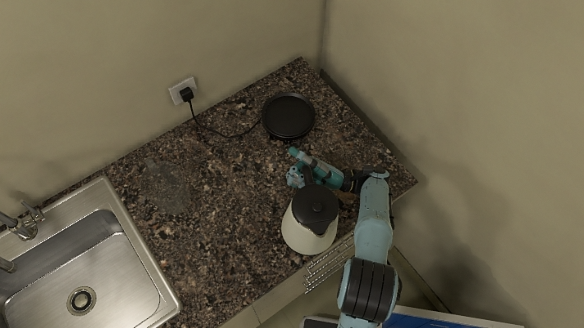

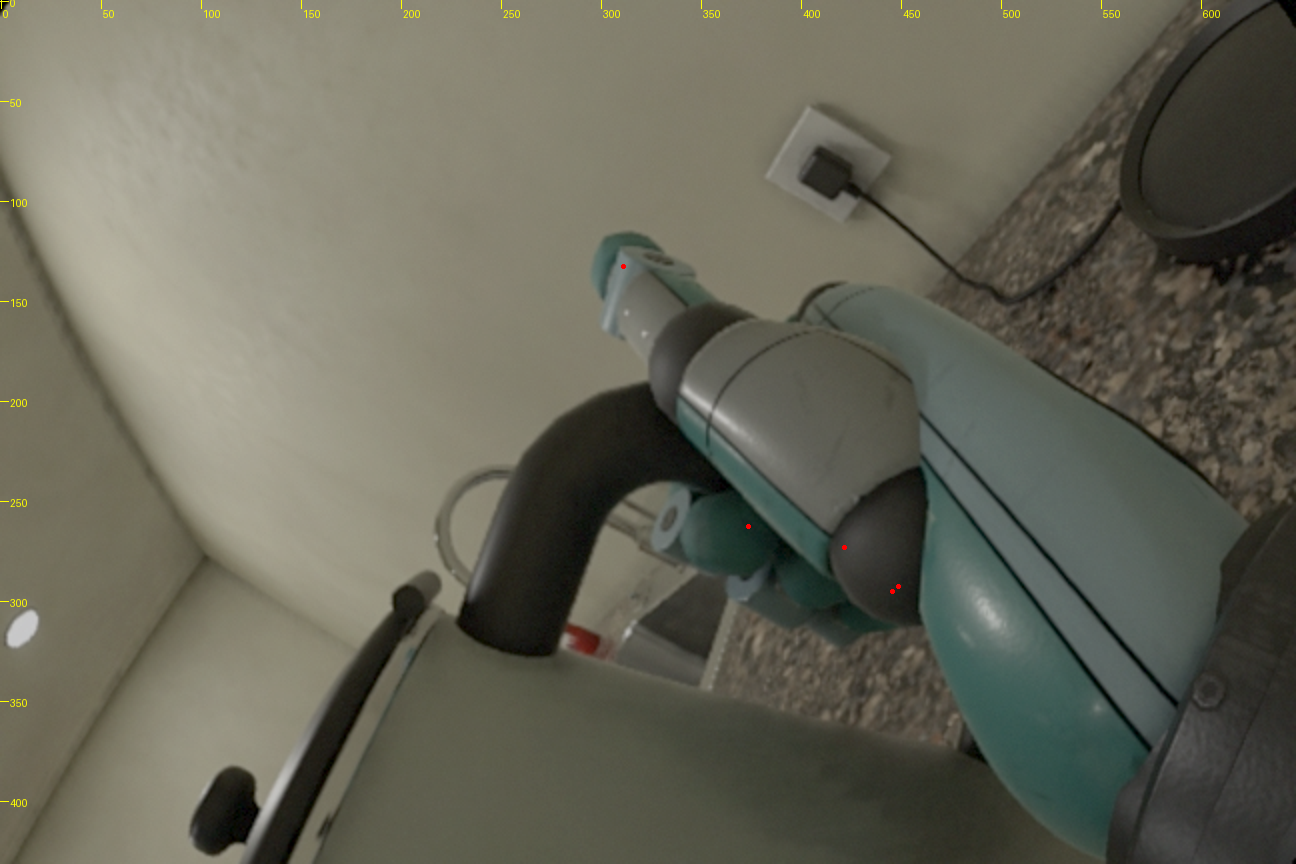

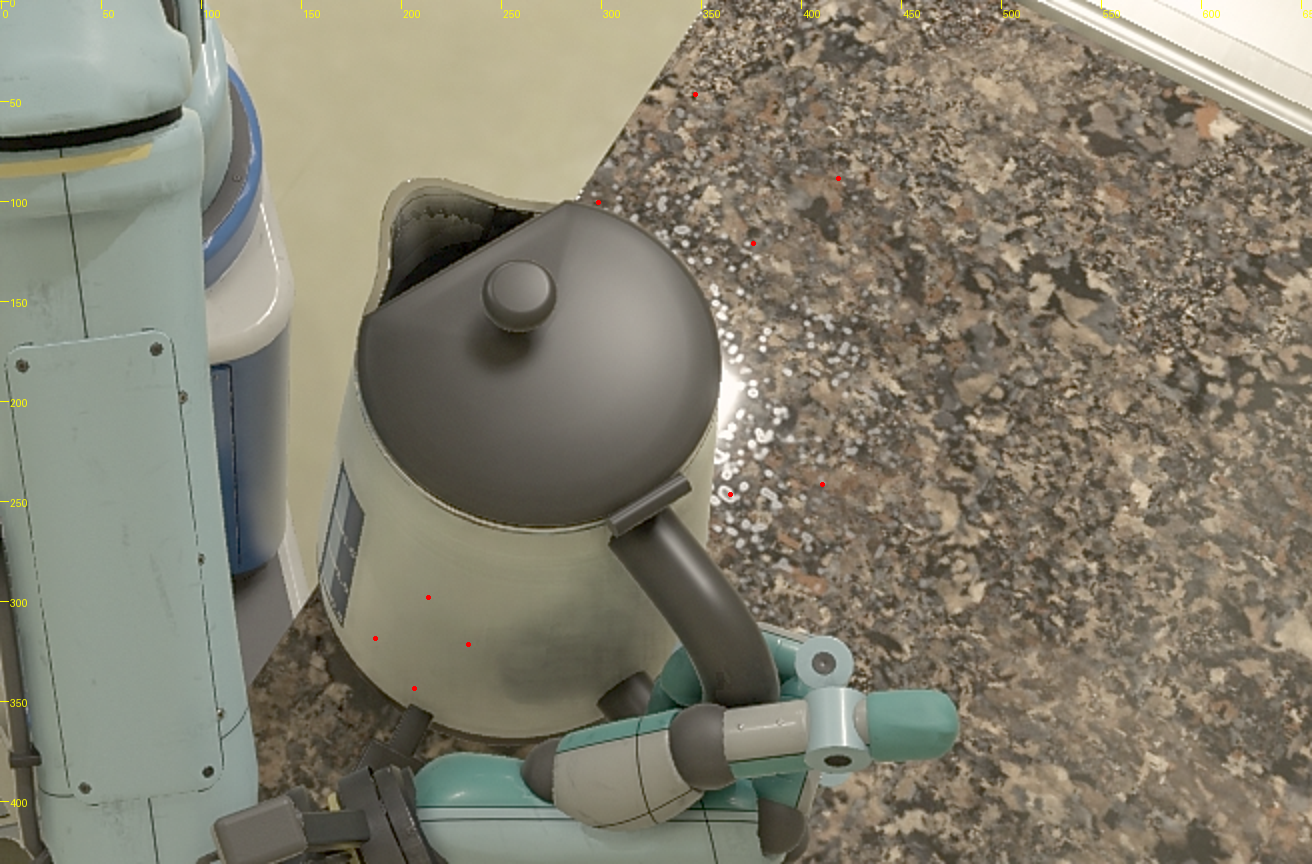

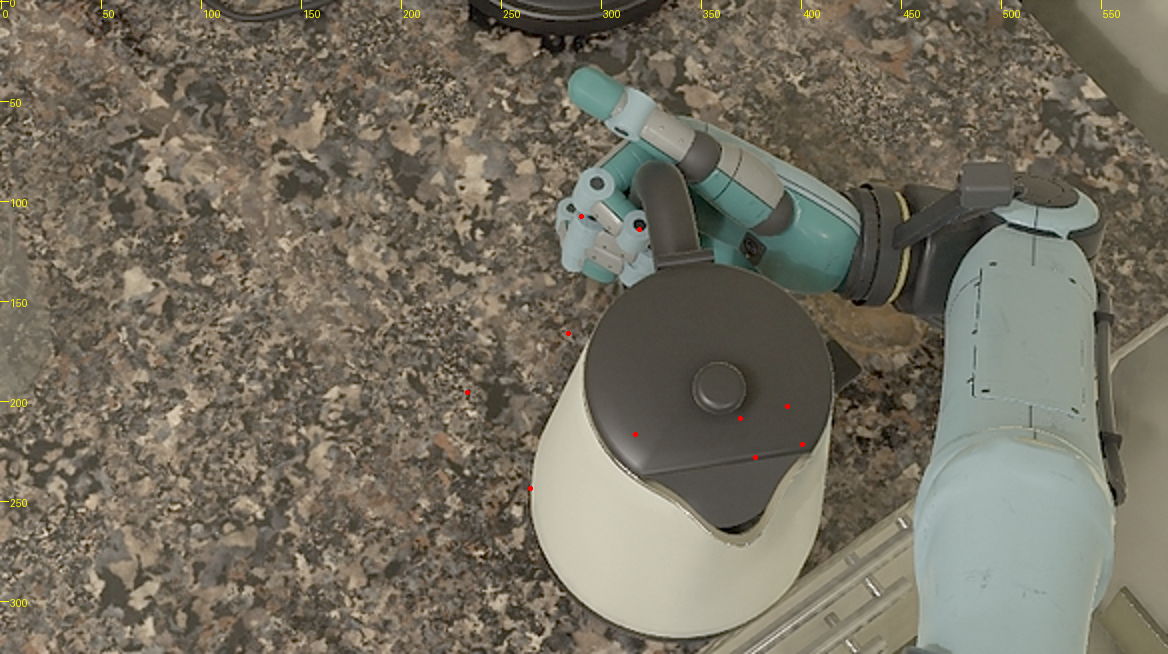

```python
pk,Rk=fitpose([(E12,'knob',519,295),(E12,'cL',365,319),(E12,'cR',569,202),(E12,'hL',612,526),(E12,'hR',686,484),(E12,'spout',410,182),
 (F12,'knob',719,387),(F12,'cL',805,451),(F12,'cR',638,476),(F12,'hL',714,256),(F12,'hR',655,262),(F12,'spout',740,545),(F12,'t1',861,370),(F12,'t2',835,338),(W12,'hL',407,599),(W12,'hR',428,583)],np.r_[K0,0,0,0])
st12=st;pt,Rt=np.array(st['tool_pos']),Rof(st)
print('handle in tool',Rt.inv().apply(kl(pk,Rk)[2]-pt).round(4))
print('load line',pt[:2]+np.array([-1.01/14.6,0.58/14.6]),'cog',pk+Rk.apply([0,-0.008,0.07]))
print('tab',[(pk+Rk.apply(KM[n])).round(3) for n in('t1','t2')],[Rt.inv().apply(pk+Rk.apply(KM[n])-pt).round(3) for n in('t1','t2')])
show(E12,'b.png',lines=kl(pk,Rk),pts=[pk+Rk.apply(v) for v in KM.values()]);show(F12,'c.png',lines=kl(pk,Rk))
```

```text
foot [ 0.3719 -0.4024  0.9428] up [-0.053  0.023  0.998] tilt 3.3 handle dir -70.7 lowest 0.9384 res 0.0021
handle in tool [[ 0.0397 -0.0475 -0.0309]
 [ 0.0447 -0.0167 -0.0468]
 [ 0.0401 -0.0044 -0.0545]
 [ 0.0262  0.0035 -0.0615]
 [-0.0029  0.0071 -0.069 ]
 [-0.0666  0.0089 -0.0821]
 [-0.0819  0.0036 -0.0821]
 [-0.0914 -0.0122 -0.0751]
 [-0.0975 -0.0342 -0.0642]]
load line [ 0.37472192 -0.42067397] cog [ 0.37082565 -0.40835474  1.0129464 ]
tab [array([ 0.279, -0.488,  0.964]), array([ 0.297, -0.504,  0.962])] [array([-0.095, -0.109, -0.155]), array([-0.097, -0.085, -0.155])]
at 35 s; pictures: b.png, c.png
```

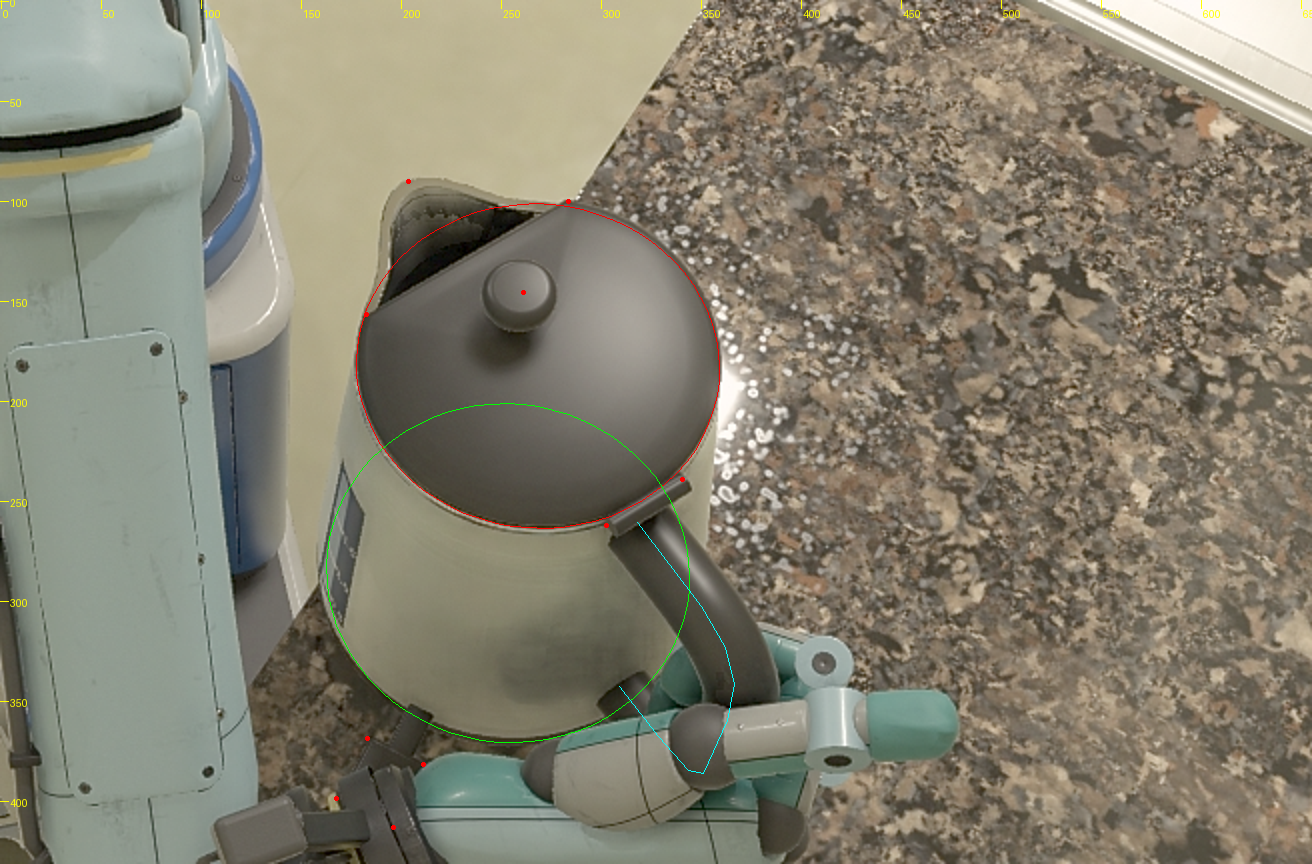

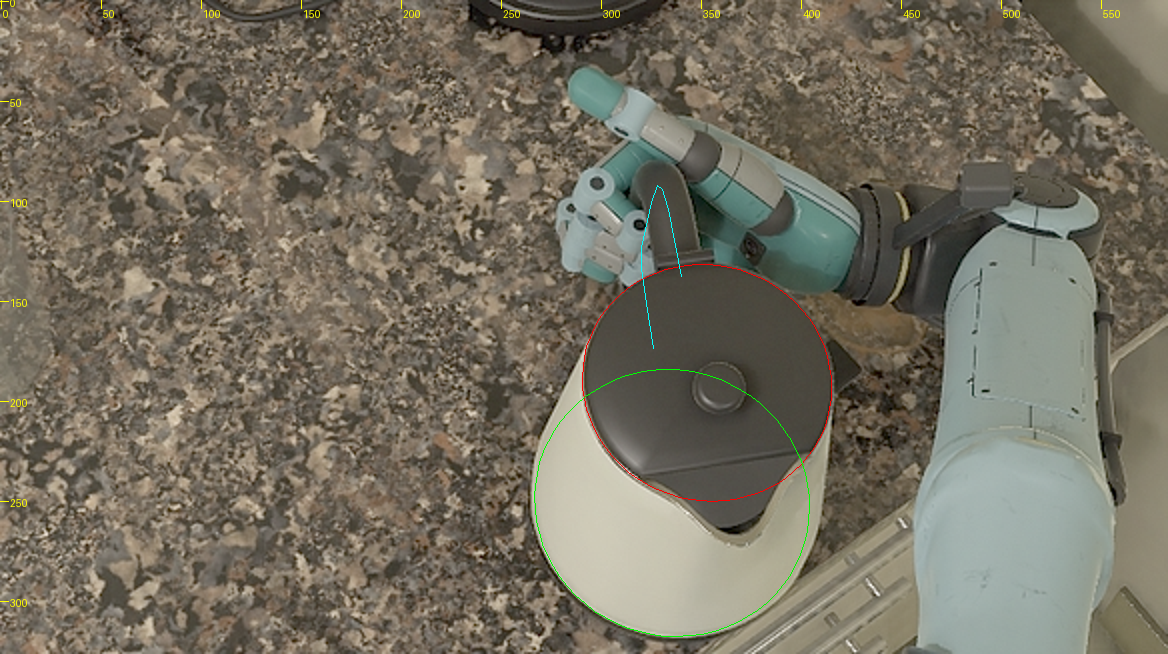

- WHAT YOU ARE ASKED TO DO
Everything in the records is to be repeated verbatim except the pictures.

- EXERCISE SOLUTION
```python
pk,Rk=fitpose([(E12,'knob',519,295),(E12,'cL',365,319),(E12,'cR',569,202),(E12,'hL',612,526),(E12,'hR',686,484),(E12,'spout',410,182),
 (F12,'knob',719,387),(F12,'cL',805,451),(F12,'cR',638,476),(F12,'hL',714,256),(F12,'hR',655,262),(F12,'spout',740,545),(F12,'t1',861,370),(F12,'t2',835,338),(W12,'hL',407,599),(W12,'hR',428,583)],np.r_[K0,0,0,0])
st12=st;pt,Rt=np.array(st['tool_pos']),Rof(st)
print('handle in tool',Rt.inv().apply(kl(pk,Rk)[2]-pt).round(4))
print('load line',pt[:2]+np.array([-1.01/14.6,0.58/14.6]),'cog',pk+Rk.apply([0,-0.008,0.07]))
print('tab',[(pk+Rk.apply(KM[n])).round(3) for n in('t1','t2')],[Rt.inv().apply(pk+Rk.apply(KM[n])-pt).round(3) for n in('t1','t2')])
show(E12,'b.png',lines=kl(pk,Rk),pts=[pk+Rk.apply(v) for v in KM.values()]);show(F12,'c.png',lines=kl(pk,Rk))
```

```text
foot [ 0.3719 -0.4024  0.9428] up [-0.053  0.023  0.998] tilt 3.3 handle dir -70.7 lowest 0.9384 res 0.0021
handle in tool [[ 0.0397 -0.0475 -0.0309]
 [ 0.0447 -0.0167 -0.0468]
 [ 0.0401 -0.0044 -0.0545]
 [ 0.0262  0.0035 -0.0615]
 [-0.0029  0.0071 -0.069 ]
 [-0.0666  0.0089 -0.0821]
 [-0.0819  0.0036 -0.0821]
 [-0.0914 -0.0122 -0.0751]
 [-0.0975 -0.0342 -0.0642]]
load line [ 0.37472192 -0.42067397] cog [ 0.37082565 -0.40835474  1.0129464 ]
tab [array([ 0.279, -0.488,  0.964]), array([ 0.297, -0.504,  0.962])] [array([-0.095, -0.109, -0.155]), array([-0.097, -0.085, -0.155])]
at 35 s; pictures: b.png, c.png
```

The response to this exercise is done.